Catherine Straut - ELLE


In the summer of 1995, at age 26 and feeling at the end of her rope emotionally, Strayed resolved to hike solo the Pacific Crest Trail, a 2,663-mile wilderness route stretching from the Mexican border to the Canadian and traversing nine mountain ranges and three states. In this detailed, in-the-moment re-enactment, she delineates the travails and triumphs of those three grueling months. Living in Minneapolis, on the verge of divorcing her husband, Strayed was still reeling from the sudden death four years before of her mother from cancer; the ensuing years formed an erratic, confused time “like a crackling Fourth of July sparkler.” Hiking the trail helped decide what direction her life would take, even though she had never seriously hiked or carried a pack before. Starting from Mojave, Calif., hauling a pack she called the Monster because it was so huge and heavy, she had to perform a dead lift to stand, and then could barely make a mile an hour. Eventually she began to experience “a kind of strange, abstract, retrospective fun,” meeting the few other hikers along the way, all male; jettisoning some of the weight from her pack and burning books she had read; and encountering all manner of creature and acts of nature from rock slides to snow. Her account forms a charming, intrepid trial by fire, as she emerges from the ordeal bruised but not beaten, changed, a lone survivor.
Publishers Weekly


Strayed delves into memoir after her fiction debut, Torch.
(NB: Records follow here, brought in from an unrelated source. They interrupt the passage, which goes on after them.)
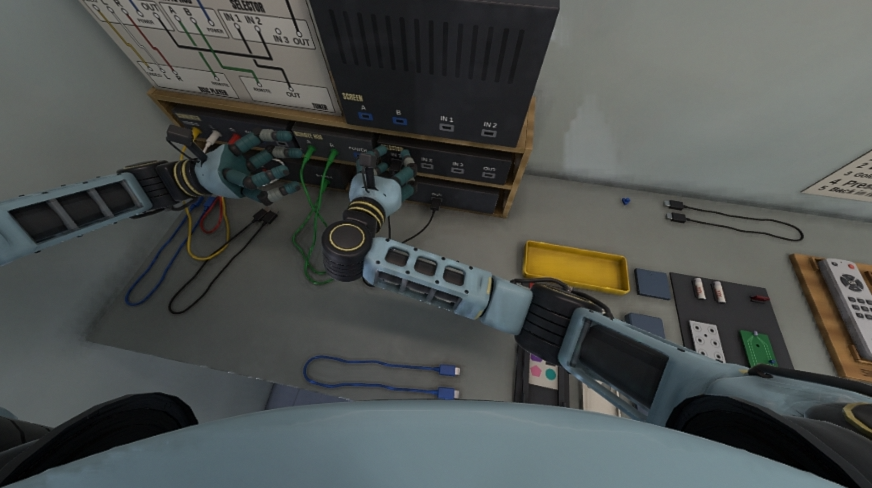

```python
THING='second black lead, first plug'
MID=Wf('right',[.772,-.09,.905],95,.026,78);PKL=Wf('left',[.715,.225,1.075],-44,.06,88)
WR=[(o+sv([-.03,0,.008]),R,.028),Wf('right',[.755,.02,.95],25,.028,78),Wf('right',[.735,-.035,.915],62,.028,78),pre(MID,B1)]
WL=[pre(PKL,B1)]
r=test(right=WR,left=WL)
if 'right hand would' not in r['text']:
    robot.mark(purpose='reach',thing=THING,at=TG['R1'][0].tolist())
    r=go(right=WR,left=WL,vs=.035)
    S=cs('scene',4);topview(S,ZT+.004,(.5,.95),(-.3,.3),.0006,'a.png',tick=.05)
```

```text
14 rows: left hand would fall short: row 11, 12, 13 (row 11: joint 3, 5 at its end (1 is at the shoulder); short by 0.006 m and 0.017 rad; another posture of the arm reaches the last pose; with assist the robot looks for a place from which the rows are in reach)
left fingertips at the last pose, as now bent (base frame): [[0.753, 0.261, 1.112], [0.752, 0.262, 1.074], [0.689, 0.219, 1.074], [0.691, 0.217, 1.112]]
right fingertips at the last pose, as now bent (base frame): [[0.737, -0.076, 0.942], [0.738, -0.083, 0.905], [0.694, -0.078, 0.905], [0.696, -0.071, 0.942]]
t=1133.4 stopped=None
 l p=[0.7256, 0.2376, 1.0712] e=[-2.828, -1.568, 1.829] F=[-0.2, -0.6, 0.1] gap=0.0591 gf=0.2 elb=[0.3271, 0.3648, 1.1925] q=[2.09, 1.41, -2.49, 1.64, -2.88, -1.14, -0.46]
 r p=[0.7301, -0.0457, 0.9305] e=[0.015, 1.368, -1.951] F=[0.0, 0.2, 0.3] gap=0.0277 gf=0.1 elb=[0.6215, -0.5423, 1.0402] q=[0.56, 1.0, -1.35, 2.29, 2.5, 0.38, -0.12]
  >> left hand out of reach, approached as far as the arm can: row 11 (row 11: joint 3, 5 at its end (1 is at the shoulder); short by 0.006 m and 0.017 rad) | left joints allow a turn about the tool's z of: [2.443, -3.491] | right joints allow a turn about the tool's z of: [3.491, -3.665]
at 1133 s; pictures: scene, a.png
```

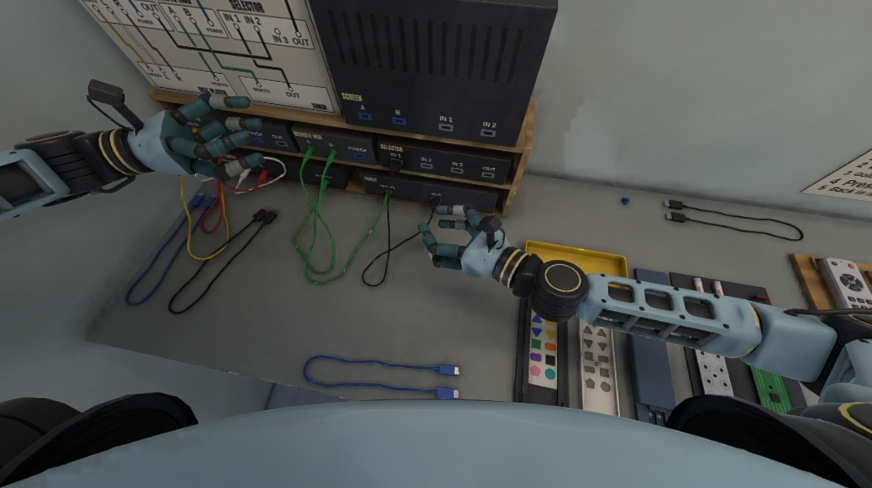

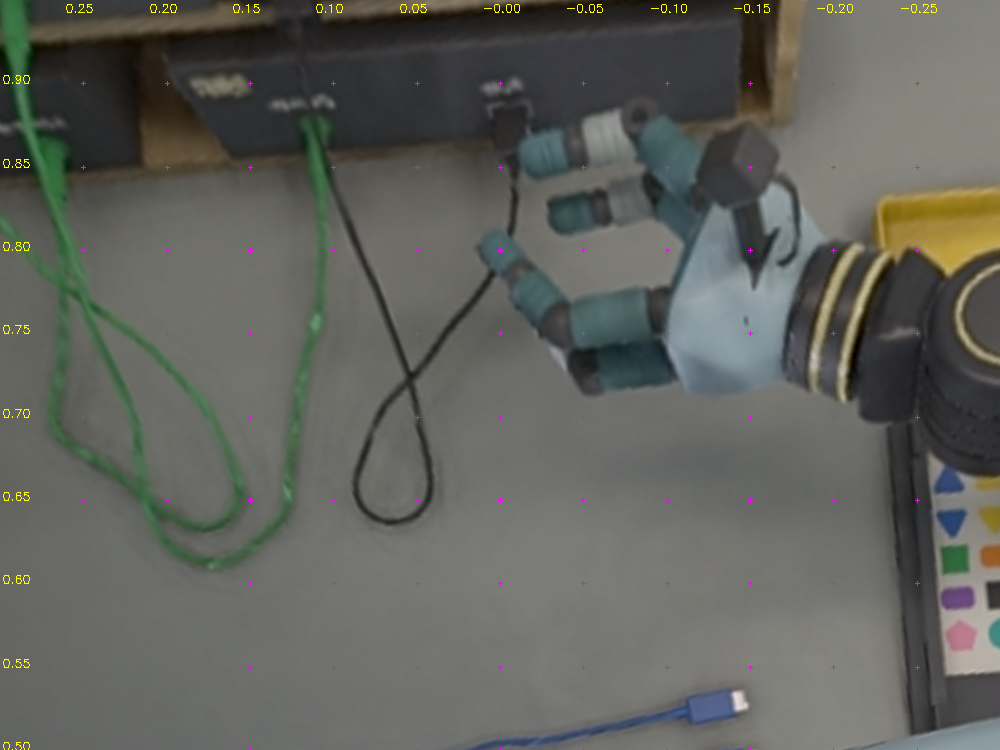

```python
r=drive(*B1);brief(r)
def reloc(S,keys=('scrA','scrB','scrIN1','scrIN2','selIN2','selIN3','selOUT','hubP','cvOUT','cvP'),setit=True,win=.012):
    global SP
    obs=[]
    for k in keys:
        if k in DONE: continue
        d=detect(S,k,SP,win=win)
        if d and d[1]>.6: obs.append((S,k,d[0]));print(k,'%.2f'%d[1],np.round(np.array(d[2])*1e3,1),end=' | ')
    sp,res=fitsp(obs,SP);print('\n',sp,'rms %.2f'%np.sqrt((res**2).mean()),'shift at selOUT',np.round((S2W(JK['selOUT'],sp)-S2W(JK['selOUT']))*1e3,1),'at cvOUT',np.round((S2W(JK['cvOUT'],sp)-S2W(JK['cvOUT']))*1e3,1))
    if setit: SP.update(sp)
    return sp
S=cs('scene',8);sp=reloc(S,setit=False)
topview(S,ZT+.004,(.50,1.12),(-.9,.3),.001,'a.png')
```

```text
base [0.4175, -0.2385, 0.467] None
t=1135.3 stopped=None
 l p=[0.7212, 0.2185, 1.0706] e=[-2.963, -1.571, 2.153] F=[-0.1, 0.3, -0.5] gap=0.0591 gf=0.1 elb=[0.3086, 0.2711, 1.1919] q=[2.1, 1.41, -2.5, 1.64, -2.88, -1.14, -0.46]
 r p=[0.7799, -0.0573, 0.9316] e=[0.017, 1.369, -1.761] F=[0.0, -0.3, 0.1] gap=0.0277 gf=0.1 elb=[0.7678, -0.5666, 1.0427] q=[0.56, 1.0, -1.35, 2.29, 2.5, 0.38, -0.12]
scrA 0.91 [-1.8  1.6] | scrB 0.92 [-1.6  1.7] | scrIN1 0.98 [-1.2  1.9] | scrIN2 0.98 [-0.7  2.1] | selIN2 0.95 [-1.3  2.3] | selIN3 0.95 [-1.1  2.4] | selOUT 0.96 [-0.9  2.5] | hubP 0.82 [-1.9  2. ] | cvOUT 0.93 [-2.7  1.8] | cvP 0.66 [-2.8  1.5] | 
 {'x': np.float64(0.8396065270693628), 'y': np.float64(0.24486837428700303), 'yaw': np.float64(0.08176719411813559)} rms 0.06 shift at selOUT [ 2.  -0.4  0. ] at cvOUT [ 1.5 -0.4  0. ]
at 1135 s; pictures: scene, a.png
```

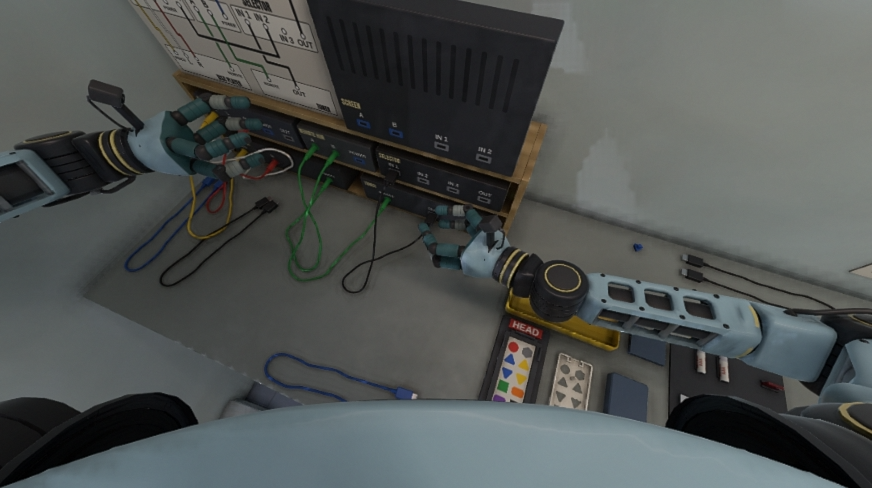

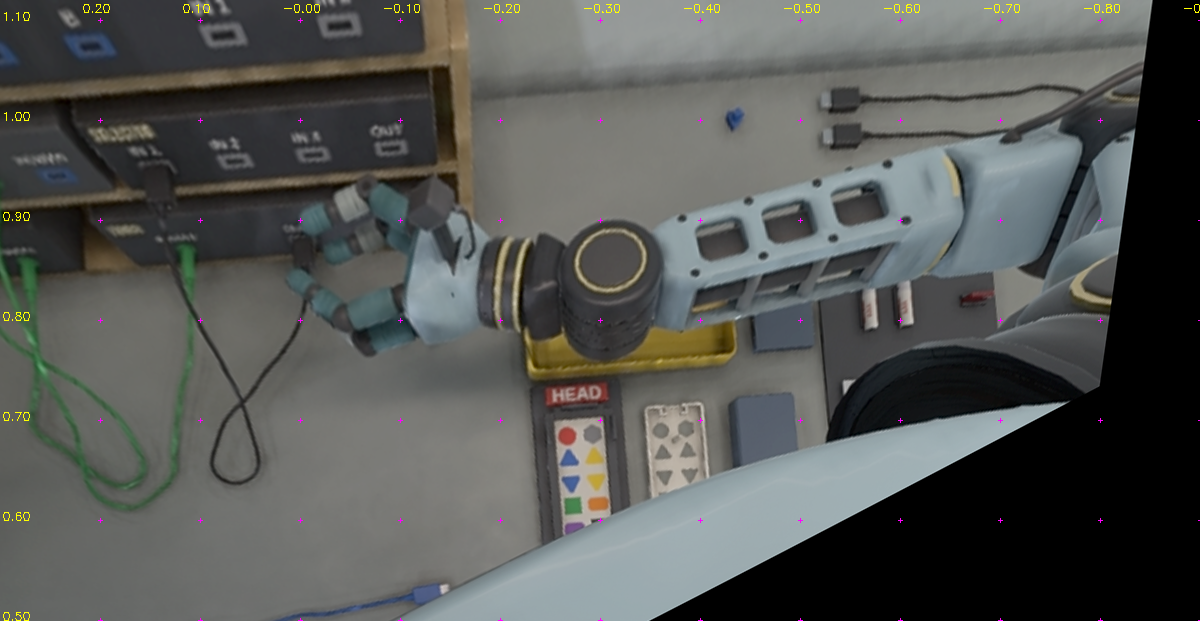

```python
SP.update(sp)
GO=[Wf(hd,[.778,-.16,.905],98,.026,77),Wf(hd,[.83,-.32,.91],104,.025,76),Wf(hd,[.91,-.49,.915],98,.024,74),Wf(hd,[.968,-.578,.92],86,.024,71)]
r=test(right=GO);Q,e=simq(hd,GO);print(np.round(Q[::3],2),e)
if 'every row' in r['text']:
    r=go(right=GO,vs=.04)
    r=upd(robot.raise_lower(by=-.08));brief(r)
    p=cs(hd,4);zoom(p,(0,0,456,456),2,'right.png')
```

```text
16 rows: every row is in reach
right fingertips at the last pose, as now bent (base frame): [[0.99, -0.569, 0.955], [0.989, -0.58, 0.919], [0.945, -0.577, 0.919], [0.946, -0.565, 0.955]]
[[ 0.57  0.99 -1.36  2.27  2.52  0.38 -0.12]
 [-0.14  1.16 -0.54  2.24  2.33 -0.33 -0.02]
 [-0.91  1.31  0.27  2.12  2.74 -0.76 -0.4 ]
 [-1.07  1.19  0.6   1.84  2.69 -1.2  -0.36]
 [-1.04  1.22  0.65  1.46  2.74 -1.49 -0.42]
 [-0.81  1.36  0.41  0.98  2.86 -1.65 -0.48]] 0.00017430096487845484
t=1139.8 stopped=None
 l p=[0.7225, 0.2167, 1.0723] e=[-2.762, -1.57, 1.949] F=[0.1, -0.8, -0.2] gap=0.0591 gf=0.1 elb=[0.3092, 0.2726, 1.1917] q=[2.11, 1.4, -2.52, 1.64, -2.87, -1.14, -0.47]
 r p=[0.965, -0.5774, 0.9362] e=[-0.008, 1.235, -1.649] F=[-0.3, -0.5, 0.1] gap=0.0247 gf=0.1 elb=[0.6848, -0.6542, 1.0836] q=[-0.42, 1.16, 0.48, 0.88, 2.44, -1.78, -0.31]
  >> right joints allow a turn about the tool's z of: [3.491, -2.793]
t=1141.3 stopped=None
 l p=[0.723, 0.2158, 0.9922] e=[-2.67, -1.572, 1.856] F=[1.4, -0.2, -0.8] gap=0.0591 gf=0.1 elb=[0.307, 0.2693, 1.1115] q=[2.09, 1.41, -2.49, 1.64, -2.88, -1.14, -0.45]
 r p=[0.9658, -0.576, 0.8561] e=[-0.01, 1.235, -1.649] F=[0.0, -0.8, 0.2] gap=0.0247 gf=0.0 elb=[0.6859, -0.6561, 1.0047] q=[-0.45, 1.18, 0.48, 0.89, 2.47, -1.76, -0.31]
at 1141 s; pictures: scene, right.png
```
She here recounts her experience hiking the Pacific Crest Trail (PCT) in 1995 after her mother's death and her own subsequent divorce. Designated a National Scenic Trail in 1968 but not completed until 1993, the PCT runs from Mexico to Canada, and Strayed hiked sections of it two summers after it was officially declared finished. She takes readers with her on the trail, and the transformation she experiences on its course is significant: she goes from feeling out of her element with a too-big backpack and too-small boots to finding a sense of home in the wilderness and with the allies she meets along the way. Readers will appreciate her vivid descriptions of the natural wonders near the PCT, particularly Mount Hood, Crater Lake, and the Sierras—what John Muir proclaimed the "Range of Light." Verdict: This book is less about the PCT and more about Strayed's own personal journey, which makes the story's scope a bit unclear. However, fans of her novel will likely enjoy this new book. —Karen McCoy, Northern Arizona Univ. Lib., Flagstaff
Library Journal


Unsentimental memoir of the author's three-month solo hike from California to Washington along the Pacific Crest Trail.... Along the way she suffered aches, pains, loneliness, blistered, bloody feet and persistent hunger. Yet the author also discovered a newfound sense of awe; for her, hiking the PCT was "powerful and fundamental" and "truly hard and glorious." Strayed was stunned by how the trail both shattered and sheltered her.... A candid, inspiring narrative of the author's brutal physical and psychological journey through a wilderness of despair to a renewed sense of self.